Psyschologist Smiljana Grujic: “The Presence of Parents has a Healing Effect for Child’s Fears”
With the desire to provide support to parents and caregivers in this challenging period, our psychologist and psychotherapist Smiljana Grujic will respond to some common parent dilemmas. We hope that our new section “Parenting FAQ” is useful and interesting! If you want to ask Smiljana Grujic a question, feel free to write to us in the comment section below, and we will include an answer to your question in the next blog.
1.“Sometimes I’m sad, and I simply get crushed by worry during the day. How can I explain to my child why that is happening?”
When you are a parent, you have a right to be sad. Additionally, your child can see when you are sad. Sadness is an essential part of life, like any other emotion. Sadness is not the bogeyman. Parents usually don’t like letting their children see them when they are sad, they think they will in this way “spoil” the happy upbringing of their children. Usually, they believe that sadness is an emotion which is dealt with in more mature parts of life, and often they don’t like showing it in front of children.
What are the parents teaching the children by doing this? That sadness needs to be covered up, put away, hidden.
And children often do not know what to do with that emotion when it overtakes them. And they will know how to deal with it only if their parents teach them. Not just by telling them, but also by example. When parents accept the emotion and are not ashamed to show it in front of children, they teach children to manage the emotion and that they are also entitled to it. And that is relaxing, the fact that your parent is not telling you: “Don’t be sad, there’s no need”.
It’s important to know that it is not good to be sad continuously and to let sadness color your days and nights. We recommend you find time for it. Share with your child that some situation made you sad, draw your sadness, give it a name and use that opportunity to let the child do the same. If you accept that your emotional states are okay, you teach your child the same thing.

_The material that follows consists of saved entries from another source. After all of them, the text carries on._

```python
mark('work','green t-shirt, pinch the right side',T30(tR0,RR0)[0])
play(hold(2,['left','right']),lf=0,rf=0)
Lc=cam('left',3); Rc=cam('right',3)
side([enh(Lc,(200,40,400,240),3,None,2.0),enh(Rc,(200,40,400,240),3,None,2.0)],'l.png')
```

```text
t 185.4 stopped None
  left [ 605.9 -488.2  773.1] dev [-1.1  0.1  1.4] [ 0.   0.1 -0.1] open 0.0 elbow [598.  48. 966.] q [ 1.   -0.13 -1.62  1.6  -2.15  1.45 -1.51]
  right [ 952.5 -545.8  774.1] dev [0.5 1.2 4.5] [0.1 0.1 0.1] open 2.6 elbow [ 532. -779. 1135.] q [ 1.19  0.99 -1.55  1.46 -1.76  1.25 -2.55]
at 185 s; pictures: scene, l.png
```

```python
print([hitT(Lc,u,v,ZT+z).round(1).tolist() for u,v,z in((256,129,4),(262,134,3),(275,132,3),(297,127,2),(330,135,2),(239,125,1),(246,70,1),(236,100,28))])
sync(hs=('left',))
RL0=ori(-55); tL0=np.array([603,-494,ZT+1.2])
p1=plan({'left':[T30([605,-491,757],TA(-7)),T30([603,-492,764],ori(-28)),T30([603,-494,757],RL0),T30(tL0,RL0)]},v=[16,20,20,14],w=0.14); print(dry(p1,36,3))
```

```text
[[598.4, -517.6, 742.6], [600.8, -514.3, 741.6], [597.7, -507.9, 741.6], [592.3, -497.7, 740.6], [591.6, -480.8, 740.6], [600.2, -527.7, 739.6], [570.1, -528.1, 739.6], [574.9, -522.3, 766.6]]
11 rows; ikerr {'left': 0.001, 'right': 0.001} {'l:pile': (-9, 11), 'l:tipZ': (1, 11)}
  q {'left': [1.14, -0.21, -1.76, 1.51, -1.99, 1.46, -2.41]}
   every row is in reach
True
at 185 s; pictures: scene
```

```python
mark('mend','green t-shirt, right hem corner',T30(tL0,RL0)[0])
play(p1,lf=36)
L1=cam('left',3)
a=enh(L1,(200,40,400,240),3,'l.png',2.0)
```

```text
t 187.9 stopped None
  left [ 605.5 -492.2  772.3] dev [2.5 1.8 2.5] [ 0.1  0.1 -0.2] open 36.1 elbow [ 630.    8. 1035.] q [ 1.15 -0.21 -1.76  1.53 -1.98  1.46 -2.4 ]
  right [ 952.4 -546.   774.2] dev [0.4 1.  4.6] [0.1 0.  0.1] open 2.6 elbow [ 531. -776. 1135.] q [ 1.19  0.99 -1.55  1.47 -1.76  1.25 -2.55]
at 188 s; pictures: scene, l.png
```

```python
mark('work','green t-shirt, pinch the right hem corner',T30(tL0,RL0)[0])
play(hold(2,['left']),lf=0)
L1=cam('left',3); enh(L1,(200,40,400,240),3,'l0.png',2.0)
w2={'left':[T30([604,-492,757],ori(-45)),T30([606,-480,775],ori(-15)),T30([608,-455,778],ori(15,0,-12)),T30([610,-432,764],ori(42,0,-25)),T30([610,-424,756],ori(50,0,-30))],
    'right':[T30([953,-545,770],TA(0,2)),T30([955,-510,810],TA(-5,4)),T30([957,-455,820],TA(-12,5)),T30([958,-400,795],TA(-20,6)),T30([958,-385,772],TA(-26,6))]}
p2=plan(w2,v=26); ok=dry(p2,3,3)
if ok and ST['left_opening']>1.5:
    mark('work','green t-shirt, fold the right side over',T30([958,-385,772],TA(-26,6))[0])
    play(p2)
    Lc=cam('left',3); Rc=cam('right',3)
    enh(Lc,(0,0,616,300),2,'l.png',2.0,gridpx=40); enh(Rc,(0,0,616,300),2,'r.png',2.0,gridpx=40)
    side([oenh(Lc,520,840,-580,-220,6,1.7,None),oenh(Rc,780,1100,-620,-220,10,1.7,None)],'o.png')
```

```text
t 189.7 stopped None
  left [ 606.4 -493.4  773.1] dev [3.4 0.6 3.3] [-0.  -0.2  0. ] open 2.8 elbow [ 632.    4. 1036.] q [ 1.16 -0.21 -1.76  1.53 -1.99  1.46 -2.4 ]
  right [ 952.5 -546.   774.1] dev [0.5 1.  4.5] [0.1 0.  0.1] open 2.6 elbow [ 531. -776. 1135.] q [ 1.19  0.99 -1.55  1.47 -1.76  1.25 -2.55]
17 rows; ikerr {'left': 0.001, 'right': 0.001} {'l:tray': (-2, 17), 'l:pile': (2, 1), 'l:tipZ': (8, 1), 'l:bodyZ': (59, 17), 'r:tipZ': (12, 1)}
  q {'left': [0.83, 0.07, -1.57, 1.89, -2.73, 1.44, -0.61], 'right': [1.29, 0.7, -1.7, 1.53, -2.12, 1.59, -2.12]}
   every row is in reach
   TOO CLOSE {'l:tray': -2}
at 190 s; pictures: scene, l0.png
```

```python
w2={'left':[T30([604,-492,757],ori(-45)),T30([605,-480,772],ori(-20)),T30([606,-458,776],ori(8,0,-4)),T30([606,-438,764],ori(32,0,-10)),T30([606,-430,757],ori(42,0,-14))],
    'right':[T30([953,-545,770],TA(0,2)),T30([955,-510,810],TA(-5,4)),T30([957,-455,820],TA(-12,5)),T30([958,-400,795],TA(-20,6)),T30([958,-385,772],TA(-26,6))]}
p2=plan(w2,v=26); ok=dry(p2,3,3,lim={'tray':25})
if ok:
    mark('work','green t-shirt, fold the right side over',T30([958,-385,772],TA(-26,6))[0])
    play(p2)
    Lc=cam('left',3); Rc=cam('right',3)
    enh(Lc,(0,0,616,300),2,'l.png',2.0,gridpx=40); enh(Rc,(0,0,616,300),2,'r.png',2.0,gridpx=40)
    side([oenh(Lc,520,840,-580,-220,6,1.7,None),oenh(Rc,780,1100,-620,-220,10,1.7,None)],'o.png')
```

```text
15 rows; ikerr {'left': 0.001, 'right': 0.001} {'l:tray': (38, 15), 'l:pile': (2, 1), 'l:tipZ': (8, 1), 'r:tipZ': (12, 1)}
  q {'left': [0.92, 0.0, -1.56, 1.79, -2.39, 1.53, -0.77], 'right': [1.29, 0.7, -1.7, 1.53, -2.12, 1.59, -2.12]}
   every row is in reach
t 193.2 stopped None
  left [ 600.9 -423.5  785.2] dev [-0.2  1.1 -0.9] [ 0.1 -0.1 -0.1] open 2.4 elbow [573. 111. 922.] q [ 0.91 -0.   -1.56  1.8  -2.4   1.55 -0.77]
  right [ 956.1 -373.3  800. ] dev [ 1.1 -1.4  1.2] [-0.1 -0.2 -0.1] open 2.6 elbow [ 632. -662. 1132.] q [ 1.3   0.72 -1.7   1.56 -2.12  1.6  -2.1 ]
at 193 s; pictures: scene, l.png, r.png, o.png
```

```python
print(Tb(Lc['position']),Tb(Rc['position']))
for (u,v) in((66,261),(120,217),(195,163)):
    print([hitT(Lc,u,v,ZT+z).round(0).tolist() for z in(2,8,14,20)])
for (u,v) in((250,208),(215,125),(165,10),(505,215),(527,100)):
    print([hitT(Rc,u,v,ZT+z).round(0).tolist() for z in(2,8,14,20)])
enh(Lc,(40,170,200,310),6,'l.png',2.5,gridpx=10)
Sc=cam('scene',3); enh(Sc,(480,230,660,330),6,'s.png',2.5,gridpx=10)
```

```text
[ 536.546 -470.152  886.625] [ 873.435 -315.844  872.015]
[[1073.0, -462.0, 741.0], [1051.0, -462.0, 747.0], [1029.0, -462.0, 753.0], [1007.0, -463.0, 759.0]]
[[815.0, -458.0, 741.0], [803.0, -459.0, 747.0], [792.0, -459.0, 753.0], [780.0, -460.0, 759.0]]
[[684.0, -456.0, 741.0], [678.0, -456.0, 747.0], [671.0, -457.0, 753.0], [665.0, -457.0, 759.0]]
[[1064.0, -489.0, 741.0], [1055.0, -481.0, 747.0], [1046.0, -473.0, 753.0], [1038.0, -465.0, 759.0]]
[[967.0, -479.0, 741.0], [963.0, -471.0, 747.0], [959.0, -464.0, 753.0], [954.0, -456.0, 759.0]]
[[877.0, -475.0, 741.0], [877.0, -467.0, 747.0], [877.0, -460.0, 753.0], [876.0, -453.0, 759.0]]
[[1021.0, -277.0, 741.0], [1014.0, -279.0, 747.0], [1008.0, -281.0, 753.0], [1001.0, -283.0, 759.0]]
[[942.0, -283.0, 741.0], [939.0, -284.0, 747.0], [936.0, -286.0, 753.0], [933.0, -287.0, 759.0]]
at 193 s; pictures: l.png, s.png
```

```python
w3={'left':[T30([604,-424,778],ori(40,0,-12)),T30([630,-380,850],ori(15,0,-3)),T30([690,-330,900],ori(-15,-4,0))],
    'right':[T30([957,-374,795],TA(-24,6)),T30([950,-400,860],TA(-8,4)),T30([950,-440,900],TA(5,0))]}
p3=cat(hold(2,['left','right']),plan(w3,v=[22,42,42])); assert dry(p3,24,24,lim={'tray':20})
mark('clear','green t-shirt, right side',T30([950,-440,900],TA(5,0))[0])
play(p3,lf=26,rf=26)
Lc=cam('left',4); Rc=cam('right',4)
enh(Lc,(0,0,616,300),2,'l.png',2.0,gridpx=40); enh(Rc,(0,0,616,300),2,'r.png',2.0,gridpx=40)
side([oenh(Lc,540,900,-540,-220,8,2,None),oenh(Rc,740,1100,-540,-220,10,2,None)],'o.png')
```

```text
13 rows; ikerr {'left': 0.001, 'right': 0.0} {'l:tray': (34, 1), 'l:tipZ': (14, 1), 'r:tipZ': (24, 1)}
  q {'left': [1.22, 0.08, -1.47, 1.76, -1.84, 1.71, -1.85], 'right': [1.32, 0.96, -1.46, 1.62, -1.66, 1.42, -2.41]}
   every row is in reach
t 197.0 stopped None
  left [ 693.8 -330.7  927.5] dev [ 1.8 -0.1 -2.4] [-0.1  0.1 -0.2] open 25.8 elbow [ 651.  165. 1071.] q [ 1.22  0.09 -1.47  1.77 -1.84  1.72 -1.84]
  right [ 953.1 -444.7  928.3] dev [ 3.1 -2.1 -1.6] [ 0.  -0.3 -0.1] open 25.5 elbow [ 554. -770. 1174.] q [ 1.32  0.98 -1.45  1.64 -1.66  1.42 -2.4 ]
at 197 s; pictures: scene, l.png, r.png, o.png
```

2. “What to do when the neighbors mind the kids? We are very stressed about it. We respect the house rules, but I have a feeling they will always be bothered by something,” – mom Ljubica
In these times, the majority of people are scared, angry, and need for safety and certainty. I would like you to start with the fact that your neighbors are having a hard time in this new situation and that they are more sensitive. When you start from that, the next step would be to consider what is something that you could do in this situation which frustrates you further. Respect house rules, that is completely fine. You could write a letter to the neighbors in which you will show understanding of disruption caused by the children, and at the same time ask them for understanding. By considering their perspective, you help them consider yours. And sometimes that is enough. When you do everything in your power, it will be easier for you to accept the fact that your children have their own needs, and that the neighbors’ dissatisfaction is their concern.
“Since the beginning of the pandemic, our 12-year-old girl has developed a serious fear of death. How do we help her?”
Children of various ages gradually learn about the concept of death. At this age, children understand that death is not a place from which someone is coming back. Twelve-year-olds understand the concept of death, and this fact leads to fear of death. In this case, the threat is specific, because death is talked about more during this period than usual.
When it comes to the fear of death, the role of the parent is very important.
Parents often get scared when they see this fear because they are scared of death too. They think it will help children if they reassure them. They say “You have nothing to be afraid of”, or “We will all die someday” or “You are being silly”. That is not constructive, we are telling the child that fear is undesirable, and that it should be buried, the further away, the better. Avoiding talking about this topic leads the child to believe that this event is so scary that it should not be talked about. This increases fear. You should share your honest opinions with children.
Also, it is helpful when parents are willing to talk about this topic without mincing words or evading. Child’s questions, dilemmas should be taken seriously, the child needs support in understanding fears, like everything else that is a part of its world. That is one of the ways for children to get to know their feelings. And that is a path to learning and finding a way to manage emotions. The child needs for its experiences to be acknowledged, at all the stages and phases it is in.
The presence of parents in emotional situations has a healing effect.
If support is lacking, the child’s fears persevere and multiply over time. The child overcomes different challenges most easily when it can share its fears, worries, thoughts and when the person who it is sharing its state of mind is not assessing, analyzing, criticizing. When a child can share with adults who are important in its life, and they are most often the parents, fears decrease, just like when happiness is shared – it increases.
Smiljana Grujic is the program manager of the Novak Djokovic Foundation and is a psychologist and psychotherapist by profession. Her focus is on compassionate communication and emotion management. Smiljana heads the Support, not perfection program which supports parents of children aged 0-6.